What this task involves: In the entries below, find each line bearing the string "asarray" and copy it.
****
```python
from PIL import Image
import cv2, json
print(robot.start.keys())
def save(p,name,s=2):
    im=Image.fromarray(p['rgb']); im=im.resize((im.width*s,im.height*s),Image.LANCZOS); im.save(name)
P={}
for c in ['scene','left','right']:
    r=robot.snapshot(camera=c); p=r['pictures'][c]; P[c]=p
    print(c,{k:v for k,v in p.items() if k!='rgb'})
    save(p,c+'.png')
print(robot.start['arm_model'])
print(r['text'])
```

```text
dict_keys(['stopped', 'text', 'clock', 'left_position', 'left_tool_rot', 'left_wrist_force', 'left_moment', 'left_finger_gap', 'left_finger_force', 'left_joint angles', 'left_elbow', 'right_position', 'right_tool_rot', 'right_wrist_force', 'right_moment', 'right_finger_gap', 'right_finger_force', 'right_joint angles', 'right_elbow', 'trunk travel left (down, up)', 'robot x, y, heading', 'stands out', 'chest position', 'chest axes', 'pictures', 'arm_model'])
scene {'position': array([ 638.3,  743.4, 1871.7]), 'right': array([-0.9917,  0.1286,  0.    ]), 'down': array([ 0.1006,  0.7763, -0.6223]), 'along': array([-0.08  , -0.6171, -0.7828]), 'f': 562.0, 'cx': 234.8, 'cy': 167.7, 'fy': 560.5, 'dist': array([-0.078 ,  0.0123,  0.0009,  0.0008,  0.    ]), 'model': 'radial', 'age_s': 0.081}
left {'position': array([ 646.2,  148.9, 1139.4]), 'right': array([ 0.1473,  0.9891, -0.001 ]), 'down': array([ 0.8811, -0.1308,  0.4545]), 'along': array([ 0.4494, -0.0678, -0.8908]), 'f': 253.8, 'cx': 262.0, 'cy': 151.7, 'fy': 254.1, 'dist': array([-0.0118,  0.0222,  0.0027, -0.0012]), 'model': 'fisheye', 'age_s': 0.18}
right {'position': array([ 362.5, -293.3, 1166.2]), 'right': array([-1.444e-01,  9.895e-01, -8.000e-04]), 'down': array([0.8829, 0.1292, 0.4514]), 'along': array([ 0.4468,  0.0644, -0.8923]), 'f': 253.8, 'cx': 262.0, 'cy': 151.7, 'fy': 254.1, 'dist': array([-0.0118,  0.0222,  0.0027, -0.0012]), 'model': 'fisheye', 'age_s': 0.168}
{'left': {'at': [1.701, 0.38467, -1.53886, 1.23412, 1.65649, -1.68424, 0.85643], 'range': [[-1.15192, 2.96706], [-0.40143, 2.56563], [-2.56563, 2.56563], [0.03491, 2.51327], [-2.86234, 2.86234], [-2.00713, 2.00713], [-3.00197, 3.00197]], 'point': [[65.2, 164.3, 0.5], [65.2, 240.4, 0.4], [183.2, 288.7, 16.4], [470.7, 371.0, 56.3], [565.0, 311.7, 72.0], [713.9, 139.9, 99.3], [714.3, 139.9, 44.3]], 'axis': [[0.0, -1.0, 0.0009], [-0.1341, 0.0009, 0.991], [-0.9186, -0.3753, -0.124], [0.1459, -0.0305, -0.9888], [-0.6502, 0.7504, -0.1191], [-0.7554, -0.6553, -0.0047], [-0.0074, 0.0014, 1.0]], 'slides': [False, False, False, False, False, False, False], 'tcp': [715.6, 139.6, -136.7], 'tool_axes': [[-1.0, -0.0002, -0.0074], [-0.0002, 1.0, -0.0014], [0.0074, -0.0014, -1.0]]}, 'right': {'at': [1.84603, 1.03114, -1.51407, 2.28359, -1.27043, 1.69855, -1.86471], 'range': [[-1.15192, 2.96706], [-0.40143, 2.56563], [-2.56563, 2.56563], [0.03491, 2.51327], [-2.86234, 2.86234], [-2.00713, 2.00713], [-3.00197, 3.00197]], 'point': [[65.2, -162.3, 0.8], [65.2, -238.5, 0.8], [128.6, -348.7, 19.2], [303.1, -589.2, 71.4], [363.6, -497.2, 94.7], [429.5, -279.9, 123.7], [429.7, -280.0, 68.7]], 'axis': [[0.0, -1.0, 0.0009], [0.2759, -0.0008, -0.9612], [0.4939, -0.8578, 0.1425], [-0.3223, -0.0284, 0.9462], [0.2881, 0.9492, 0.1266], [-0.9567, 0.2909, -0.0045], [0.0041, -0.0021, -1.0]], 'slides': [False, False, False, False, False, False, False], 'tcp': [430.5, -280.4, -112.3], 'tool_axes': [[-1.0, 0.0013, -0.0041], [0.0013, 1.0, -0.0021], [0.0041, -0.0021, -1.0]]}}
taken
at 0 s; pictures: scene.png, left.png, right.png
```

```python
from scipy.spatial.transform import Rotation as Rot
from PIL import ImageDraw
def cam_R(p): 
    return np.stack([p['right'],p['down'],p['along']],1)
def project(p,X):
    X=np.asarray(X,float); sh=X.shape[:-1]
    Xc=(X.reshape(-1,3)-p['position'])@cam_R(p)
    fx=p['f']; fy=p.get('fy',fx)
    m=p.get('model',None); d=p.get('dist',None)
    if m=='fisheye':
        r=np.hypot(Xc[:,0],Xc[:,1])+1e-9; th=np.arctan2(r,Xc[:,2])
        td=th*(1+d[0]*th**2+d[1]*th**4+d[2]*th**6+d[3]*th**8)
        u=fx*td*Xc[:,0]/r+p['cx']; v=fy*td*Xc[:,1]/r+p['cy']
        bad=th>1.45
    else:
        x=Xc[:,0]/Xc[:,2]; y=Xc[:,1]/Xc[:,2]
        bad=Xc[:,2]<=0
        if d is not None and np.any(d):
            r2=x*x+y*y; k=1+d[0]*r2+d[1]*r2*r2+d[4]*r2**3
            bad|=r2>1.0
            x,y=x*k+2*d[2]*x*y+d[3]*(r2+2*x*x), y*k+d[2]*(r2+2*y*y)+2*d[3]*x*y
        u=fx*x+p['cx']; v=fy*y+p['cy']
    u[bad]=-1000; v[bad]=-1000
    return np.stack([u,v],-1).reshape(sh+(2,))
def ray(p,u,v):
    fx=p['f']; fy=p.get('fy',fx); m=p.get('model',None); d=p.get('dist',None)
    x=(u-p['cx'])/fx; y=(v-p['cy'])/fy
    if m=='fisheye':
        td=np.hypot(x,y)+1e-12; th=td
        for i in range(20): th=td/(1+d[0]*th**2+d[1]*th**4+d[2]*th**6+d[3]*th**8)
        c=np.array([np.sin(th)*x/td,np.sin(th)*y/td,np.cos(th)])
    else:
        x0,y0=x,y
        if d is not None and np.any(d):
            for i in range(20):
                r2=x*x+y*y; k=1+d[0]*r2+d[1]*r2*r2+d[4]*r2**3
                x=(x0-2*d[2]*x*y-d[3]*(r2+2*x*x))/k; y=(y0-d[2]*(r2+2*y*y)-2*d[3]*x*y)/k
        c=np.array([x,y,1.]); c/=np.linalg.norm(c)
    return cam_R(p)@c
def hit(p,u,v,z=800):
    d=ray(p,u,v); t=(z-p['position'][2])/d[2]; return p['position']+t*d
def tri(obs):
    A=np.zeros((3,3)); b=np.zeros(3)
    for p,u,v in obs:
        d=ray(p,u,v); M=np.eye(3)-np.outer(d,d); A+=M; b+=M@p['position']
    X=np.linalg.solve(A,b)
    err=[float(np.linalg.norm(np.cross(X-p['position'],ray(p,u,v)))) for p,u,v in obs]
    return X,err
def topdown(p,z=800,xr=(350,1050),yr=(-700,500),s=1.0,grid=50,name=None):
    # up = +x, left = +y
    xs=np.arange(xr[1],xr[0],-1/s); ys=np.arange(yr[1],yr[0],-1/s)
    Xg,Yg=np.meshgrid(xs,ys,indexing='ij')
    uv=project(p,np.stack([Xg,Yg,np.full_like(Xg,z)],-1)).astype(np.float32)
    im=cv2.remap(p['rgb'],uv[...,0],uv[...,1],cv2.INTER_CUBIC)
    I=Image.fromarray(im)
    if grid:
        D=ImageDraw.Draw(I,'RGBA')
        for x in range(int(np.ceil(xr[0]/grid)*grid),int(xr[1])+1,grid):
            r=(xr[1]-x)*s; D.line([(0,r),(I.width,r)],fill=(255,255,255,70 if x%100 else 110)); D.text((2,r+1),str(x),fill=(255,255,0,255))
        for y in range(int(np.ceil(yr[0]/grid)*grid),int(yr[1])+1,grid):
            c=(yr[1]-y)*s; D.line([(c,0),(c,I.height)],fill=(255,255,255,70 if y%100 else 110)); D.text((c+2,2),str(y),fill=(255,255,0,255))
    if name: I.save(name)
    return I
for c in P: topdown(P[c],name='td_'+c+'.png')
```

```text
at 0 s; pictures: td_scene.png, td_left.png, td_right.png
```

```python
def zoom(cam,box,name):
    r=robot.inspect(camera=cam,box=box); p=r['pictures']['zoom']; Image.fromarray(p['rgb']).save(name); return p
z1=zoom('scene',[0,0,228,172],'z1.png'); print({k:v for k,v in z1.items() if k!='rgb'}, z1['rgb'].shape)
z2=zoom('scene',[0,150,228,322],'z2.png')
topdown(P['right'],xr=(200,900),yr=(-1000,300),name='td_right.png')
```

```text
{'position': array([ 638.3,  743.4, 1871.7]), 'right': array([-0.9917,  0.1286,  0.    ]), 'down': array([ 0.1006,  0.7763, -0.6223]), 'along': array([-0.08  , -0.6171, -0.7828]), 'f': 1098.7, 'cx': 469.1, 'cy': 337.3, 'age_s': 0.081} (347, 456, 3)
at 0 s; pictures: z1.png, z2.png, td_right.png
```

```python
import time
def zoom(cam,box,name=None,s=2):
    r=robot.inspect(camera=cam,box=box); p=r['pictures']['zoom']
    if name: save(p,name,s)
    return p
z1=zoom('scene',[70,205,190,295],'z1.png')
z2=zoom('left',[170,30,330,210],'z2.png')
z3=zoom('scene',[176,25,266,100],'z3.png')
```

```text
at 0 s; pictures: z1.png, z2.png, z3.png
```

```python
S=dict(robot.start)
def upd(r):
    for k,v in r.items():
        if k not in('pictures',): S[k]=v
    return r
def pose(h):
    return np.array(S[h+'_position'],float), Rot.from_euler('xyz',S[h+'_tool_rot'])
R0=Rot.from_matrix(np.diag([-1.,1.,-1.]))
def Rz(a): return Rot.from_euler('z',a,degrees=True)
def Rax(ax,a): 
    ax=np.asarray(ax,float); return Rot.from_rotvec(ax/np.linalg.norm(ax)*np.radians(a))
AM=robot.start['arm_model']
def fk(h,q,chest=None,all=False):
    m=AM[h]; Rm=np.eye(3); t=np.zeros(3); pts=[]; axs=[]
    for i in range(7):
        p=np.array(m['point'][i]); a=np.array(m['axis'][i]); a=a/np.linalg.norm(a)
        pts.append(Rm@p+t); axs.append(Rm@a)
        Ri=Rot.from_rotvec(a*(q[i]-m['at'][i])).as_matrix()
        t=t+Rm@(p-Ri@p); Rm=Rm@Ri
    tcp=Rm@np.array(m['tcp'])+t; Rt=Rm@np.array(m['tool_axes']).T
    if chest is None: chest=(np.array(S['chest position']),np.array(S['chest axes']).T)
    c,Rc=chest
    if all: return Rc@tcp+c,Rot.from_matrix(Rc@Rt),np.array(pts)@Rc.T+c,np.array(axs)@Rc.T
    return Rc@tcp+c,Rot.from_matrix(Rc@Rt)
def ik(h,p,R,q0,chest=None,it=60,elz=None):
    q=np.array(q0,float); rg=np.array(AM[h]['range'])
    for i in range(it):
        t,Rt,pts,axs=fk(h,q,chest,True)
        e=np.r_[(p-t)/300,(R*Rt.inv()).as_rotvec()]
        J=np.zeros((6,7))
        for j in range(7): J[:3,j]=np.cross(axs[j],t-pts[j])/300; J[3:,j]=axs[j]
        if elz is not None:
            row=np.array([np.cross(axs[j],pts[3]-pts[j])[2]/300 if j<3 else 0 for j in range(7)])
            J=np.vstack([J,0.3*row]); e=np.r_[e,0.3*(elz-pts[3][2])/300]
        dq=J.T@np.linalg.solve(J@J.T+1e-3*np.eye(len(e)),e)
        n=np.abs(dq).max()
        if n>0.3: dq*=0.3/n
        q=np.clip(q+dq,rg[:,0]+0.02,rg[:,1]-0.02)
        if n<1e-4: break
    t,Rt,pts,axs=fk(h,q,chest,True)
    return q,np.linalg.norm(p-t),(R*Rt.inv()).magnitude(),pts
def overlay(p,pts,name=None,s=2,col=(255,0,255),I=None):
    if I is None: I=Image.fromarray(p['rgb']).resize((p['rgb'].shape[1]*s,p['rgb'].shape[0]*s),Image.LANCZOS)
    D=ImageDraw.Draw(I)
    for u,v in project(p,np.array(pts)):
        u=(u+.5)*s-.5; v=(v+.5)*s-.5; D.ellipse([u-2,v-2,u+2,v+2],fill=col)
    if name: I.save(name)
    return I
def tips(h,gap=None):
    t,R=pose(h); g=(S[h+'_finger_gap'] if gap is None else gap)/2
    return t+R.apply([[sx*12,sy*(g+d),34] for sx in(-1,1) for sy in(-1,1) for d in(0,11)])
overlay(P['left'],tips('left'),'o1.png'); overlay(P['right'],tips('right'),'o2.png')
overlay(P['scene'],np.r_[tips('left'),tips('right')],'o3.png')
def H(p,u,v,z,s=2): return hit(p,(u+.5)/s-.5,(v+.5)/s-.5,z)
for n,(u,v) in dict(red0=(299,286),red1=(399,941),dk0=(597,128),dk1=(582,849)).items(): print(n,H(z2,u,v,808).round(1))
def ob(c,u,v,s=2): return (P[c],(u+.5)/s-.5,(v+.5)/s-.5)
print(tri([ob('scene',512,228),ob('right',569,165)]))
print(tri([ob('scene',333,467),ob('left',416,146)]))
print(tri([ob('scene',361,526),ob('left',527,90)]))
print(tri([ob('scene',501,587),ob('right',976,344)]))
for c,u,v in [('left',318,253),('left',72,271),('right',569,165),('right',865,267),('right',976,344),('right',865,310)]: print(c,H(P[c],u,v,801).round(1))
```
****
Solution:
    X=np.asarray(X,float); sh=X.shape[:-1]
    ax=np.asarray(ax,float); return Rot.from_rotvec(ax/np.linalg.norm(ax)*np.radians(a))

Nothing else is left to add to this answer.